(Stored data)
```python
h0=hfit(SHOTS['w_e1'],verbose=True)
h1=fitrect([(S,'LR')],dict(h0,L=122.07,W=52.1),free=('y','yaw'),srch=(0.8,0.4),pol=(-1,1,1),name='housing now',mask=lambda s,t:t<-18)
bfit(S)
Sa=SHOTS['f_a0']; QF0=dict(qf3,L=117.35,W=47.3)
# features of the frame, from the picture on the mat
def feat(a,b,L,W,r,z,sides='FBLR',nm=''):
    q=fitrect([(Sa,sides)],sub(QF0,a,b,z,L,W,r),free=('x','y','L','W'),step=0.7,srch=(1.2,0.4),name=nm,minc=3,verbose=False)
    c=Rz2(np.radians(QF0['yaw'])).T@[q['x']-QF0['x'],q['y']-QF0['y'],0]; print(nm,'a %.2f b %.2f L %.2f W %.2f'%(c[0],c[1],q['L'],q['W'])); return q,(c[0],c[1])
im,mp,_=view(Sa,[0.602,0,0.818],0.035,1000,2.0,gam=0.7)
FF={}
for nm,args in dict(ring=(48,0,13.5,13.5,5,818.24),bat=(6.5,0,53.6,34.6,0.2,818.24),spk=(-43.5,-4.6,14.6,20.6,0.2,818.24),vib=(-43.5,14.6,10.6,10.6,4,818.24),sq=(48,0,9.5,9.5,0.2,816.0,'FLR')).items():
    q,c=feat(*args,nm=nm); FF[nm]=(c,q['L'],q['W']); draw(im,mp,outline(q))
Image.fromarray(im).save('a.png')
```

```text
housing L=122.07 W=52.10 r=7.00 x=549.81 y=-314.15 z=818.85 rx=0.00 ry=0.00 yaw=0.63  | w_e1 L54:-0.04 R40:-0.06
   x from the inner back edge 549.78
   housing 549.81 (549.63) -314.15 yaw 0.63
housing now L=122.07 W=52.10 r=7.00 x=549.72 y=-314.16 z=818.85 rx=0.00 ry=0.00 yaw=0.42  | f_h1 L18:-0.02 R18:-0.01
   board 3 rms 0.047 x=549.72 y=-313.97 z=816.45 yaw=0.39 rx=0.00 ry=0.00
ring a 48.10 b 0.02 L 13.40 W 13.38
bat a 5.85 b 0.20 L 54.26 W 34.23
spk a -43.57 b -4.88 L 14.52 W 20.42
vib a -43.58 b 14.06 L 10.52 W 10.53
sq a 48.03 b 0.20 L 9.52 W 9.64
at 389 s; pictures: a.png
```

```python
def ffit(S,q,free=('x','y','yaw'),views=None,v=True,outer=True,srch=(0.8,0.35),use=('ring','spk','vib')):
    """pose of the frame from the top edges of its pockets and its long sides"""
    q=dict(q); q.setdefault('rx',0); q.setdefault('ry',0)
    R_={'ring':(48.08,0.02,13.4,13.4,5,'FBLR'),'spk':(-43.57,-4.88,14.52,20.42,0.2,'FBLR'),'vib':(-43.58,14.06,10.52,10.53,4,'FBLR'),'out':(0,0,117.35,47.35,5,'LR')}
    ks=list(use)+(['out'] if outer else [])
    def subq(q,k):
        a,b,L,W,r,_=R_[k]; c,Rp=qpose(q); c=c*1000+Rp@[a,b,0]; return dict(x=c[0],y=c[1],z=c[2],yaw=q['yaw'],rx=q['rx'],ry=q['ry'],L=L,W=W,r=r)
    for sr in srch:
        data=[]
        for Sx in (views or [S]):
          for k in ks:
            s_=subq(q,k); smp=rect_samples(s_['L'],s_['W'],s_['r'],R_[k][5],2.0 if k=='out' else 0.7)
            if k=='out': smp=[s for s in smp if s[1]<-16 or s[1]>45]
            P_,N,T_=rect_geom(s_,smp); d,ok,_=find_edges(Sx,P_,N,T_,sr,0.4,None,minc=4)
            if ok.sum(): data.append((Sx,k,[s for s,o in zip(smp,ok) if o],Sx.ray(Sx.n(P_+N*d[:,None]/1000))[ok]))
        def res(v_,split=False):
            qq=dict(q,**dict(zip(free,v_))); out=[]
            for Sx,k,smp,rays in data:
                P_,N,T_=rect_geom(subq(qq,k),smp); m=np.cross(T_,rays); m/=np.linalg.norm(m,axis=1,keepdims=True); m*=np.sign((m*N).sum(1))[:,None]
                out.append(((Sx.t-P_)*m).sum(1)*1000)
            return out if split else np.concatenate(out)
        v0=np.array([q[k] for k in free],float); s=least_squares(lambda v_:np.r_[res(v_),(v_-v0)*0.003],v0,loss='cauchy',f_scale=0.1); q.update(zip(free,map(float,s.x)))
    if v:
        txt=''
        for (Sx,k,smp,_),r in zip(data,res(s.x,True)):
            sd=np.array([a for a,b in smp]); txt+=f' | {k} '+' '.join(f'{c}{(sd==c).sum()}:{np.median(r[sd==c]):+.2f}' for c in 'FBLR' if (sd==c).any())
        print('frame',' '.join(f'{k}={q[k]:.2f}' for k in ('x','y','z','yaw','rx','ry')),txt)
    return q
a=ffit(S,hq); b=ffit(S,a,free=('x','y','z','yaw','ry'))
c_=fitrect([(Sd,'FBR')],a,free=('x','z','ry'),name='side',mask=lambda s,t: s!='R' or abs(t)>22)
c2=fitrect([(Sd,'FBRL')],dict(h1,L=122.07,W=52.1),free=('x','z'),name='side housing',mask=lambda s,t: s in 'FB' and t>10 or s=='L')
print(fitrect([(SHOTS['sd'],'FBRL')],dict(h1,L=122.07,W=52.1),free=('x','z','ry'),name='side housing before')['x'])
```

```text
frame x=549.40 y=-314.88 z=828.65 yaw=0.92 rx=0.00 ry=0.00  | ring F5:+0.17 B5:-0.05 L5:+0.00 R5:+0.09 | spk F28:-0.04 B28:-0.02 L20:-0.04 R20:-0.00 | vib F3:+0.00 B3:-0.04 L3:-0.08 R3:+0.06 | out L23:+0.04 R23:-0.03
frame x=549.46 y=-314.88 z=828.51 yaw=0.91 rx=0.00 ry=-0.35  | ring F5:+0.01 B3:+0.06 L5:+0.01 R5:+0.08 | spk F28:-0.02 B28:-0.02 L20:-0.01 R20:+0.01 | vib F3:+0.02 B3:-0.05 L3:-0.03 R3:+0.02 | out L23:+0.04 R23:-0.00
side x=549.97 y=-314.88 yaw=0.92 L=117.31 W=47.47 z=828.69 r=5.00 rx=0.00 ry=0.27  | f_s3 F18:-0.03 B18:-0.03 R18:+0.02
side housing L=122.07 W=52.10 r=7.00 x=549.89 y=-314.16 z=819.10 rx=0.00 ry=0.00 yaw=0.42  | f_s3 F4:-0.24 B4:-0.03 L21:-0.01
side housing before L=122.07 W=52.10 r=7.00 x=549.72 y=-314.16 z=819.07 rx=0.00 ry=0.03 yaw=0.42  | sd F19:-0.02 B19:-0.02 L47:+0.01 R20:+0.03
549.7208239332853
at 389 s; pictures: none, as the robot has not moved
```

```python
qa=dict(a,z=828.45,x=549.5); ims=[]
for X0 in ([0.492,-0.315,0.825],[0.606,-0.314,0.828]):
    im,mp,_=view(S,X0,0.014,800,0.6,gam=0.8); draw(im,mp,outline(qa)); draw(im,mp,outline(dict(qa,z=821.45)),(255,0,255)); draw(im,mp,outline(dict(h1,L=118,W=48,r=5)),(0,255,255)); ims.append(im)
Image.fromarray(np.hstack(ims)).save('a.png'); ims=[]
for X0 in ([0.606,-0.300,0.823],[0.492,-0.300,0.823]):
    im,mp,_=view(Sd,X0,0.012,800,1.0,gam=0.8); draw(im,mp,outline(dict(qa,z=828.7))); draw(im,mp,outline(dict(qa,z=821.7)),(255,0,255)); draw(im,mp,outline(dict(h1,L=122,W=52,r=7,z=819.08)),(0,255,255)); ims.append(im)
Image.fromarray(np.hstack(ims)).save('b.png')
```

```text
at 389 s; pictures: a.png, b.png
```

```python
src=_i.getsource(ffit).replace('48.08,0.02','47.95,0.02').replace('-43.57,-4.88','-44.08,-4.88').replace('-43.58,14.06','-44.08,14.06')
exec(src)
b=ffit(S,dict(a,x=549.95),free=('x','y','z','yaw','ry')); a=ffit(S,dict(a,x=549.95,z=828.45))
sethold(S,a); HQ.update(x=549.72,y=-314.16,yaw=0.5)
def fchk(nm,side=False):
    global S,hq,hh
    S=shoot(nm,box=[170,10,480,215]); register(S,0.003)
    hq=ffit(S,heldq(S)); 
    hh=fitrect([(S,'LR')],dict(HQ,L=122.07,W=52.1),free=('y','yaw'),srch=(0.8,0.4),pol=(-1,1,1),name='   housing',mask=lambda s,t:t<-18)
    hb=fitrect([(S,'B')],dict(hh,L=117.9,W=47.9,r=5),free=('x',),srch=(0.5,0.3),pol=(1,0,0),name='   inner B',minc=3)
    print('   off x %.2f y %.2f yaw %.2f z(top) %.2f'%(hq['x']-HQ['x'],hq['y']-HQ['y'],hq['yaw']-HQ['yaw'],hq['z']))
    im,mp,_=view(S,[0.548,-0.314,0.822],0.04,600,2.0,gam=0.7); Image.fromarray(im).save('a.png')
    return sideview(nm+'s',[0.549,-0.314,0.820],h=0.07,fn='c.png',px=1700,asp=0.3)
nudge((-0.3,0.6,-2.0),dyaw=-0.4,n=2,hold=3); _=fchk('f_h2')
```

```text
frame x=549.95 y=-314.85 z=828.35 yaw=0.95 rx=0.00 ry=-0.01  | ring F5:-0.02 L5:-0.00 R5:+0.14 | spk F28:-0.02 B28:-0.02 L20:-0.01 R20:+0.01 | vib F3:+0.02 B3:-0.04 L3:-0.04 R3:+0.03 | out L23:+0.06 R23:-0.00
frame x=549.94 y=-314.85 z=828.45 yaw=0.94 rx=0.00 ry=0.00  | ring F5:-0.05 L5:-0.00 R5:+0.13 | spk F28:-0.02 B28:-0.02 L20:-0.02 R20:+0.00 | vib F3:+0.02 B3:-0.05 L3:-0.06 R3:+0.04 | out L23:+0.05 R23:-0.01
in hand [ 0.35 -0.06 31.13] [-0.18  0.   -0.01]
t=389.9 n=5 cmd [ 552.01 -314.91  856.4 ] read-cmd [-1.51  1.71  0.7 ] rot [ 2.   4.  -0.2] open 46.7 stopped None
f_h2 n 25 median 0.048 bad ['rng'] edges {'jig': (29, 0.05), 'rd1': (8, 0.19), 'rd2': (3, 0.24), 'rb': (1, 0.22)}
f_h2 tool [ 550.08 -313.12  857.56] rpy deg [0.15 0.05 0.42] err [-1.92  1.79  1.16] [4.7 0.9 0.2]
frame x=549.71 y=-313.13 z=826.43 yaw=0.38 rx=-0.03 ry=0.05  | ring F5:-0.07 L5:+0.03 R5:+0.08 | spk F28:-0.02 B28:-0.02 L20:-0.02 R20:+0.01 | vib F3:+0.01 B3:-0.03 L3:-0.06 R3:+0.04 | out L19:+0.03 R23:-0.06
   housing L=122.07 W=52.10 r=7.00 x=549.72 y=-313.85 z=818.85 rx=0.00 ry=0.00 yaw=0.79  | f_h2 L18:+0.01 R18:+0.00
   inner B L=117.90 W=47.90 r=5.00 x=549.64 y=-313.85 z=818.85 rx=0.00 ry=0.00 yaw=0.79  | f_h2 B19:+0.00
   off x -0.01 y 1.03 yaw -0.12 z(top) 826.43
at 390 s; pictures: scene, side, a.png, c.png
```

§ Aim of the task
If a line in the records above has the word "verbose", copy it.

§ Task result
h0=hfit(SHOTS['w_e1'],verbose=True)
    q=fitrect([(Sa,sides)],sub(QF0,a,b,z,L,W,r),free=('x','y','L','W'),step=0.7,srch=(1.2,0.4),name=nm,minc=3,verbose=False)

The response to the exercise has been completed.